Lambton

Defunct provincial electoral district
- Legislature: Legislative Assembly of Ontario
- District created: 1867
- District abolished: 1874
- District re-created: 1966
- District re-abolished: 1996
- First contested: 1867
- Last contested: 1995

= Lambton (provincial electoral district) =

Lambton was an electoral riding in Ontario, Canada. It was created in 1867 at the time of confederation. It was located in southwestern Ontario and included the town of Sarnia. In 1875 it was split into two separate ridings, Lambton East and Lambton West.

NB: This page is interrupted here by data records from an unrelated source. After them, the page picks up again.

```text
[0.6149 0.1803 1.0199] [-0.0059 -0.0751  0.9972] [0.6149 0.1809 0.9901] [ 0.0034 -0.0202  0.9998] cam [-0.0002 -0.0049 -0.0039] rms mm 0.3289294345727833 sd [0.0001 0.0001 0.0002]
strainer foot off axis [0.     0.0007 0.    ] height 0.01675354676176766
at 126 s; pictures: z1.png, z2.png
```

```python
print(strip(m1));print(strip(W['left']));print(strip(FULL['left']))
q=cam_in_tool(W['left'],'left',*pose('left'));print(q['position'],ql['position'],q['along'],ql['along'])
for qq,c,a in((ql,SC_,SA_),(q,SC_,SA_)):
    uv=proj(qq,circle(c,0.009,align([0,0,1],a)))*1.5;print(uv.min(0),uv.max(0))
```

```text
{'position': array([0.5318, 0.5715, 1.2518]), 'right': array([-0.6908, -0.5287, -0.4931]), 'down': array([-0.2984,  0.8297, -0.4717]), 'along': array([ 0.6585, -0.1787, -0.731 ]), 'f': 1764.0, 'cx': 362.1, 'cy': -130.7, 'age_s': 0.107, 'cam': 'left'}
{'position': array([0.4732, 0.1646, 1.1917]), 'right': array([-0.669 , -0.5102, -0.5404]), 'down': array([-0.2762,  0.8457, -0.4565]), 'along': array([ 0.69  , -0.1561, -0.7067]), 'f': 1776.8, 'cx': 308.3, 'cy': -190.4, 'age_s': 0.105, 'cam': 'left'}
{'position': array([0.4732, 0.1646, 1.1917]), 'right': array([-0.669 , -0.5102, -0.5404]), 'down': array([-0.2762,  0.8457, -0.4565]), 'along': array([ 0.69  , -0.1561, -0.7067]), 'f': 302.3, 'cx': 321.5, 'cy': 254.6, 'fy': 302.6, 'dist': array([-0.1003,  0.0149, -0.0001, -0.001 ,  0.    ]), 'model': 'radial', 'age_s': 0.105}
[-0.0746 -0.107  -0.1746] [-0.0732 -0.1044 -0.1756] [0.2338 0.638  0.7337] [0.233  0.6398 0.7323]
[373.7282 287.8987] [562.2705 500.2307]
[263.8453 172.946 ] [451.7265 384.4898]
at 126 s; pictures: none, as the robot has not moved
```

Just before the 1967 election it was reconstituted largely as a rural constituency. Another riding, Sarnia was also created to represent the growing urban centre. In 1996, all provincial riding was reduced from 133 to 103 to be harmonized as their federal counterparts. A new riding called Sarnia—Lambton was formed and continues into the present day.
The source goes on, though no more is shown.